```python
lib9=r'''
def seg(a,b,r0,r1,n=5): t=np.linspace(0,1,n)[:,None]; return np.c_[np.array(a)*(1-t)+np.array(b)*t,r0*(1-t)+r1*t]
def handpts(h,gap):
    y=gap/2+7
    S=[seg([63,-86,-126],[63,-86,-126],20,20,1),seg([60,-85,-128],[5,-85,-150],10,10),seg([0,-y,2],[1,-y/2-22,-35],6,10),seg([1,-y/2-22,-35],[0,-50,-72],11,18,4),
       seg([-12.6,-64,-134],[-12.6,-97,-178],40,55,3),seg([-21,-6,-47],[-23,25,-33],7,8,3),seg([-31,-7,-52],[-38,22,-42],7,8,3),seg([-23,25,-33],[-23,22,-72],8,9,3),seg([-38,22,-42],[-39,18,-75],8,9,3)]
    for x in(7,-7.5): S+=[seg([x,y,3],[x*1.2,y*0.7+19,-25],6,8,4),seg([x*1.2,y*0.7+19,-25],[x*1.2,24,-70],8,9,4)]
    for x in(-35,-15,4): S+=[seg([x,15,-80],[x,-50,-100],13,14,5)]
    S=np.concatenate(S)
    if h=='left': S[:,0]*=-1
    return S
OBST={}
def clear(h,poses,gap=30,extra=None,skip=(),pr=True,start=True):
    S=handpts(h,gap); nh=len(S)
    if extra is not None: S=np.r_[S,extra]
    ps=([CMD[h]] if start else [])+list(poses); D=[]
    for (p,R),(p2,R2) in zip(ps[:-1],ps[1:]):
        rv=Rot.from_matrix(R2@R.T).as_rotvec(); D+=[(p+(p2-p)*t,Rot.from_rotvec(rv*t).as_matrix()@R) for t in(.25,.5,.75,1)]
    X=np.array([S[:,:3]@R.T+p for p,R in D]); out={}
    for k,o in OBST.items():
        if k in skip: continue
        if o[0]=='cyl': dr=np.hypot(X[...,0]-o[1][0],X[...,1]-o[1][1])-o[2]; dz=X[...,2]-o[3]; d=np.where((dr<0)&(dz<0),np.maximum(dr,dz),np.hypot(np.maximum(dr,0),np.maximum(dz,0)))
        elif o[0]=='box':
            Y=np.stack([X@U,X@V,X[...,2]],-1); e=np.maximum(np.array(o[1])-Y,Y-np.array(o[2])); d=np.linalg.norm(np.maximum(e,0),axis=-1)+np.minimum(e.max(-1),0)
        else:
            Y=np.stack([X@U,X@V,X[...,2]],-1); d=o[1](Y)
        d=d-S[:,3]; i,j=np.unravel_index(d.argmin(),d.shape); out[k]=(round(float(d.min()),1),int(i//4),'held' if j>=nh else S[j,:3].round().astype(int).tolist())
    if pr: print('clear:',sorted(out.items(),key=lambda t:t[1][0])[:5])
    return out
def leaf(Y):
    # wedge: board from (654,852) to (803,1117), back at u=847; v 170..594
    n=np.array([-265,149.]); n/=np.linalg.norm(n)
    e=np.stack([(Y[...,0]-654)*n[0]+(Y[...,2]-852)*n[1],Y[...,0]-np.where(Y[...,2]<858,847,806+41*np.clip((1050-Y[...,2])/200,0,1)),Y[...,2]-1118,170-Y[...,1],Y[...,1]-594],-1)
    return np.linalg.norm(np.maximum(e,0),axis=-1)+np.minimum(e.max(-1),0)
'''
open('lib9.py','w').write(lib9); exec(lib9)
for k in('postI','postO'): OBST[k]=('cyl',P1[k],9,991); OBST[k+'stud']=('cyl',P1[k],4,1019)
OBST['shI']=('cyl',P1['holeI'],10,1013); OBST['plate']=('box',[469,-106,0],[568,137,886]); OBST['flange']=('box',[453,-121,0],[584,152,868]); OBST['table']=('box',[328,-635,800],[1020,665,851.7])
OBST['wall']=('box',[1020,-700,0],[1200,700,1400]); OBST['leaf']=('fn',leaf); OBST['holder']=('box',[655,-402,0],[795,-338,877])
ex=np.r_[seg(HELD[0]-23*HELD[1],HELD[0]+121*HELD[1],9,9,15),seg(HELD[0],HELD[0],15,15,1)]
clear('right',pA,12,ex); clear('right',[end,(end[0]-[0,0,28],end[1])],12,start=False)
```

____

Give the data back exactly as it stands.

```python
lib9=r'''
def seg(a,b,r0,r1,n=5): t=np.linspace(0,1,n)[:,None]; return np.c_[np.array(a)*(1-t)+np.array(b)*t,r0*(1-t)+r1*t]
def handpts(h,gap):
    y=gap/2+7
    S=[seg([63,-86,-126],[63,-86,-126],20,20,1),seg([60,-85,-128],[5,-85,-150],10,10),seg([0,-y,2],[1,-y/2-22,-35],6,10),seg([1,-y/2-22,-35],[0,-50,-72],11,18,4),
       seg([-12.6,-64,-134],[-12.6,-97,-178],40,55,3),seg([-21,-6,-47],[-23,25,-33],7,8,3),seg([-31,-7,-52],[-38,22,-42],7,8,3),seg([-23,25,-33],[-23,22,-72],8,9,3),seg([-38,22,-42],[-39,18,-75],8,9,3)]
    for x in(7,-7.5): S+=[seg([x,y,3],[x*1.2,y*0.7+19,-25],6,8,4),seg([x*1.2,y*0.7+19,-25],[x*1.2,24,-70],8,9,4)]
    for x in(-35,-15,4): S+=[seg([x,15,-80],[x,-50,-100],13,14,5)]
    S=np.concatenate(S)
    if h=='left': S[:,0]*=-1
    return S
OBST={}
def clear(h,poses,gap=30,extra=None,skip=(),pr=True,start=True):
    S=handpts(h,gap); nh=len(S)
    if extra is not None: S=np.r_[S,extra]
    ps=([CMD[h]] if start else [])+list(poses); D=[]
    for (p,R),(p2,R2) in zip(ps[:-1],ps[1:]):
        rv=Rot.from_matrix(R2@R.T).as_rotvec(); D+=[(p+(p2-p)*t,Rot.from_rotvec(rv*t).as_matrix()@R) for t in(.25,.5,.75,1)]
    X=np.array([S[:,:3]@R.T+p for p,R in D]); out={}
    for k,o in OBST.items():
        if k in skip: continue
        if o[0]=='cyl': dr=np.hypot(X[...,0]-o[1][0],X[...,1]-o[1][1])-o[2]; dz=X[...,2]-o[3]; d=np.where((dr<0)&(dz<0),np.maximum(dr,dz),np.hypot(np.maximum(dr,0),np.maximum(dz,0)))
        elif o[0]=='box':
            Y=np.stack([X@U,X@V,X[...,2]],-1); e=np.maximum(np.array(o[1])-Y,Y-np.array(o[2])); d=np.linalg.norm(np.maximum(e,0),axis=-1)+np.minimum(e.max(-1),0)
        else:
            Y=np.stack([X@U,X@V,X[...,2]],-1); d=o[1](Y)
        d=d-S[:,3]; i,j=np.unravel_index(d.argmin(),d.shape); out[k]=(round(float(d.min()),1),int(i//4),'held' if j>=nh else S[j,:3].round().astype(int).tolist())
    if pr: print('clear:',sorted(out.items(),key=lambda t:t[1][0])[:5])
    return out
def leaf(Y):
    # wedge: board from (654,852) to (803,1117), back at u=847; v 170..594
    n=np.array([-265,149.]); n/=np.linalg.norm(n)
    e=np.stack([(Y[...,0]-654)*n[0]+(Y[...,2]-852)*n[1],Y[...,0]-np.where(Y[...,2]<858,847,806+41*np.clip((1050-Y[...,2])/200,0,1)),Y[...,2]-1118,170-Y[...,1],Y[...,1]-594],-1)
    return np.linalg.norm(np.maximum(e,0),axis=-1)+np.minimum(e.max(-1),0)
'''
open('lib9.py','w').write(lib9); exec(lib9)
for k in('postI','postO'): OBST[k]=('cyl',P1[k],9,991); OBST[k+'stud']=('cyl',P1[k],4,1019)
OBST['shI']=('cyl',P1['holeI'],10,1013); OBST['plate']=('box',[469,-106,0],[568,137,886]); OBST['flange']=('box',[453,-121,0],[584,152,868]); OBST['table']=('box',[328,-635,800],[1020,665,851.7])
OBST['wall']=('box',[1020,-700,0],[1200,700,1400]); OBST['leaf']=('fn',leaf); OBST['holder']=('box',[655,-402,0],[795,-338,877])
ex=np.r_[seg(HELD[0]-23*HELD[1],HELD[0]+121*HELD[1],9,9,15),seg(HELD[0],HELD[0],15,15,1)]
clear('right',pA,12,ex); clear('right',[end,(end[0]-[0,0,28],end[1])],12,start=False)
```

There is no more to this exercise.